Two reports, two completely different jobs
Because the appraisal and the inspection both happen after your offer is accepted, and both involve someone walking through the home, buyers often assume they are the same thing or that one covers the other. They do not. They answer different questions for different people.
The appraisal asks, what is this home worth? — and it answers for the lender. The inspection asks, what condition is this home in? — and it answers for you. With the typical Tennessee home listed around half a million dollars, both questions are worth answering before you commit.
The appraisal: value, for the lender
When you finance a home, the lender is putting up most of the money — so it needs an independent check that the home is actually worth what you have agreed to pay. That is the appraisal. A licensed appraiser evaluates the property and comparable recent sales and delivers an opinion of market value. The lender orders it, and you typically pay for it as part of your closing costs.

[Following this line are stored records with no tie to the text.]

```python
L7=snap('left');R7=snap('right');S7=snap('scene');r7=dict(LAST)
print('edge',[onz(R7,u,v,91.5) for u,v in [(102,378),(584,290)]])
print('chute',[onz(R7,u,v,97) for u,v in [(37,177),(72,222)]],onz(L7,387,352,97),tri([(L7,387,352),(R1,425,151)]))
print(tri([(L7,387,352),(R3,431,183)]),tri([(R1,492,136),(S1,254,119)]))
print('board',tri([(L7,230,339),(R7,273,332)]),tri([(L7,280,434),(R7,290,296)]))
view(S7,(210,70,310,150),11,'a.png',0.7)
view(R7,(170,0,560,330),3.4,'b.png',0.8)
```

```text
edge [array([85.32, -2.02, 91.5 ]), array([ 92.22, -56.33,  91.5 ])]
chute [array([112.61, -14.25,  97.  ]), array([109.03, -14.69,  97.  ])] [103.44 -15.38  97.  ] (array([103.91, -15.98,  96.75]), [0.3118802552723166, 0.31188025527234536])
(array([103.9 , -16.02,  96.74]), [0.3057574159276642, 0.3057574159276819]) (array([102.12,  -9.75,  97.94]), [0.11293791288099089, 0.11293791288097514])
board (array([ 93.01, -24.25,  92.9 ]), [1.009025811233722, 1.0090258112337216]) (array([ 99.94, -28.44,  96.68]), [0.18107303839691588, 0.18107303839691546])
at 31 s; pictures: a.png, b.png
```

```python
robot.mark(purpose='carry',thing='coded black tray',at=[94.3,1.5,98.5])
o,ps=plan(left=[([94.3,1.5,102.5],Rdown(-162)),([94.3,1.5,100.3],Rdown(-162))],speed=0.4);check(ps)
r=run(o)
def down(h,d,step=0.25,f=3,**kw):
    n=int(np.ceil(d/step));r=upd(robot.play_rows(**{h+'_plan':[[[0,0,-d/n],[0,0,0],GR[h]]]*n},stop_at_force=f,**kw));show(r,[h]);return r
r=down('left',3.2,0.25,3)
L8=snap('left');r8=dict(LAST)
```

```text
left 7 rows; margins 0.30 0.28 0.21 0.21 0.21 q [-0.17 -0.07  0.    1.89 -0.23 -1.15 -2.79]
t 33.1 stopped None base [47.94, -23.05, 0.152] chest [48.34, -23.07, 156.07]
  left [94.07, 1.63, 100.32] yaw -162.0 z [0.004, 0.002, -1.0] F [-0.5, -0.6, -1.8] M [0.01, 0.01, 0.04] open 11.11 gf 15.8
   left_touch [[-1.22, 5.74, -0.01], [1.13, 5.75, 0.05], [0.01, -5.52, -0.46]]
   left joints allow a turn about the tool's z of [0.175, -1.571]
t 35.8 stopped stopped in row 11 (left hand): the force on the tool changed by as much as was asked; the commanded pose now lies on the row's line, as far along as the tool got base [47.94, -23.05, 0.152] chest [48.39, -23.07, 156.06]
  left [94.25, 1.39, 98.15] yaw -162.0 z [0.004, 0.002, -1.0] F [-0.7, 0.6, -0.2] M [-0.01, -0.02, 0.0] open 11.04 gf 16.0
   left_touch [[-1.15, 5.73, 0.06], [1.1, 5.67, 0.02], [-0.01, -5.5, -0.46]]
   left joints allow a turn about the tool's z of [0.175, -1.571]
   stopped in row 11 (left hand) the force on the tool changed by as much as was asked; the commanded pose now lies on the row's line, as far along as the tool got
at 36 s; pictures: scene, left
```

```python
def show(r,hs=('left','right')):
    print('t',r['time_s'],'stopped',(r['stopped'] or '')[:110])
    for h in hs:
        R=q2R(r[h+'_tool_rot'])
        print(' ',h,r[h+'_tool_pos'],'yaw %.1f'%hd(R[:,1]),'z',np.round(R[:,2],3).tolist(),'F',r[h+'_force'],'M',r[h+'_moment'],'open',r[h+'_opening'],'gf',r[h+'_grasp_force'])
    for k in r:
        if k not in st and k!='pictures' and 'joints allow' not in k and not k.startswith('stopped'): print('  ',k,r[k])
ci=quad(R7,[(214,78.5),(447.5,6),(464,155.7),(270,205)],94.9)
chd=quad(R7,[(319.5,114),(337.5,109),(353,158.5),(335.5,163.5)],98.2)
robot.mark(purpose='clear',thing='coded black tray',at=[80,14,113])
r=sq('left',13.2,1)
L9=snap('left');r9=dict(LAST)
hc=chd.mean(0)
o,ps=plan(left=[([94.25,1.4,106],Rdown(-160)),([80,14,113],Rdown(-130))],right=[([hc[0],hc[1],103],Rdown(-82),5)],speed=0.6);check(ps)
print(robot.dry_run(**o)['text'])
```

The appraisal protects you too. It is a guardrail against overpaying, because the lender will generally not finance more than the home is worth. If the value comes in below the agreed price, it does not kill the deal automatically — but it does start a conversation about the price, your down payment, or the financing.
The inspection: condition, for you
The inspection is for you, and it is the one that is easy to skip and easy to regret skipping. A professional home inspector examines the home's systems and structure — roof, foundation, electrical, plumbing, heating and cooling — and reports what works, what is worn, and what could become a problem. You arrange it and pay for it, usually right after your offer is accepted.
Unlike the appraisal, an inspection is optional. But it is the clearest window you get into what you are actually buying, and what it surfaces can be negotiated with the seller before you are committed. For most buyers, the cost is small insurance on the largest purchase they will make.
What happens when either one surprises you
A low appraisal means the home valued below your contract price. Your options usually include renegotiating the price, making up the gap with more cash, or — if your contract has an appraisal contingency — walking away. Your loan officer and agent will walk you through which path fits.
A tough inspection report is not necessarily a deal-breaker either. Findings become leverage: you can ask the seller to repair items, credit you toward the cost, or adjust the price — or decide the home is not the one. The point of both reports is the same: to make sure you go in with your eyes open.
Do you need both?
If you are financing the purchase, the appraisal is generally required — the lender orders it as a condition of the loan. The inspection is your choice, but it is one of the few places where spending a little up front can save a great deal later. Most buyers do both: the appraisal confirms the value behind the loan, and the inspection confirms the condition behind the value.